Pictured above: Proview’s iMac-like computer named iPAD, released 12 years ago.

The latest in an ongoing iPad trademark dispute in China comes as Shenzhen-based Proview claims a small victory in its pursue of a $2 billion compensation from Apple over the iPad moniker in China. According to a report filed by The Associated Press, Proview’s lawyer Xie Xianghui told the media Monday that the Intermediate People’s Court in Huizhou ruled last Friday that local distributors should stop selling iPads in the country.

Previous reports declared that commercial authorities in more than 40 Chinese cities were removing the device from store shelves. Apple appealed to Guangdong’s High Court against an earlier ruling in Proview’s favor, stressing in today’s statement its case is still pending in mainland China.

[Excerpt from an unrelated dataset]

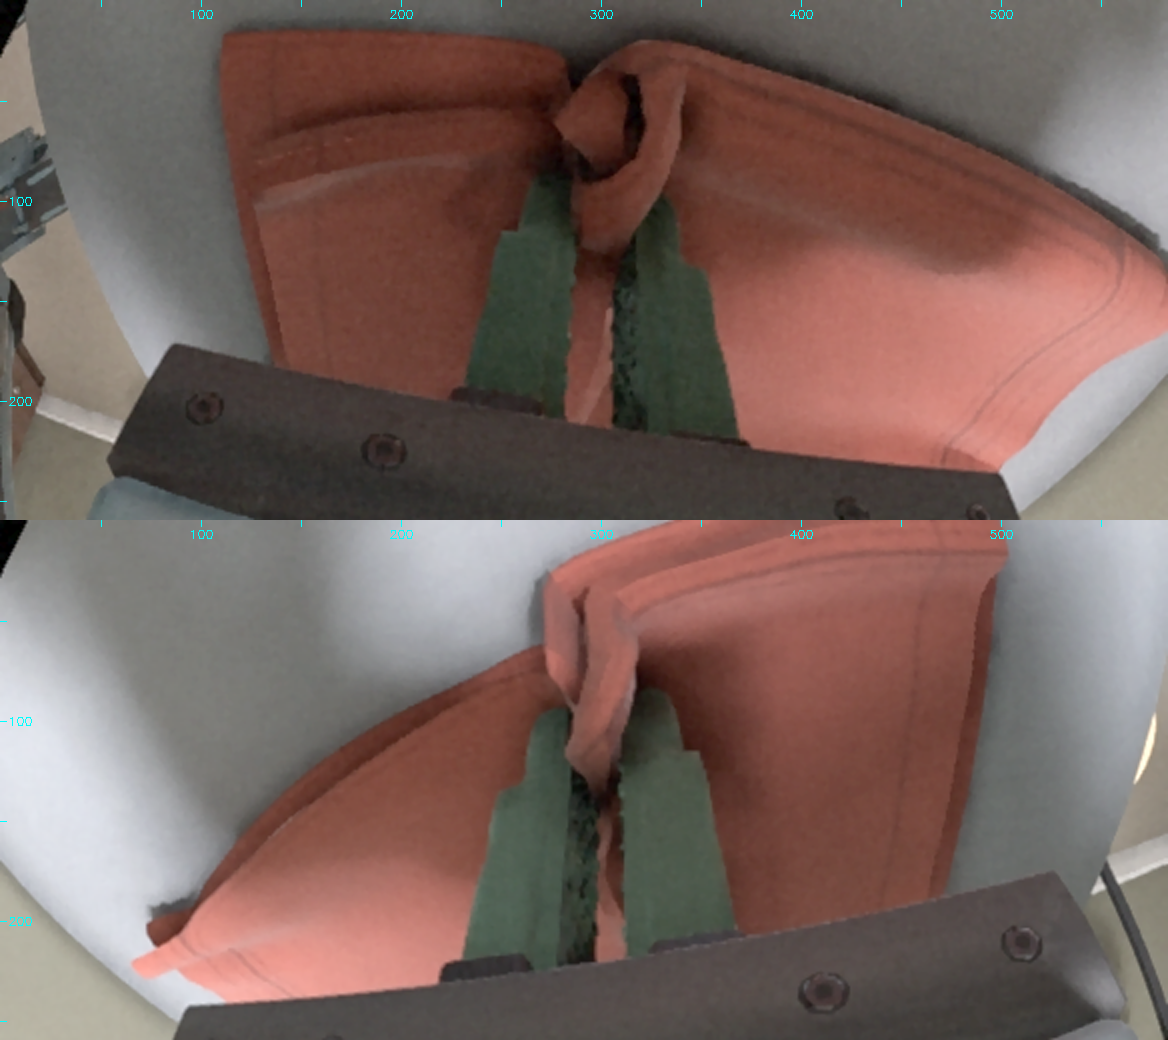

It should be noted that Hong Kong’s and Mainland China’s legal systems are not very much alike.

PCWorld followed up with an update and said Apple will sue Proview’s lawyers and bosses for  “defamatory statements.” Folks familiar with Apple’s letter to Proview claim it reads: “It is inappropriate to release information contrary to the facts to the media, especially when such disclosures have the effect of wrongfully causing damage to Apple’s reputation.” The document is embedded below.

So, who is the biggest beneficiary of this brouhaha? Samsung— its Galaxy Tab family of tablets is after the same high-end of the market. Per IDC, Apple in the third quarter of 2011 moved 1.3 million iPads in China versus 58,000 Galaxy Tabs.

Once a well-known display maker, Proview is now strapped for cash and recently filed for bankruptcy. The company maintains it first used the iPAD moniker, which stands for “Internet Personal Access Device,” for its iMac-like computer dated back to 2000.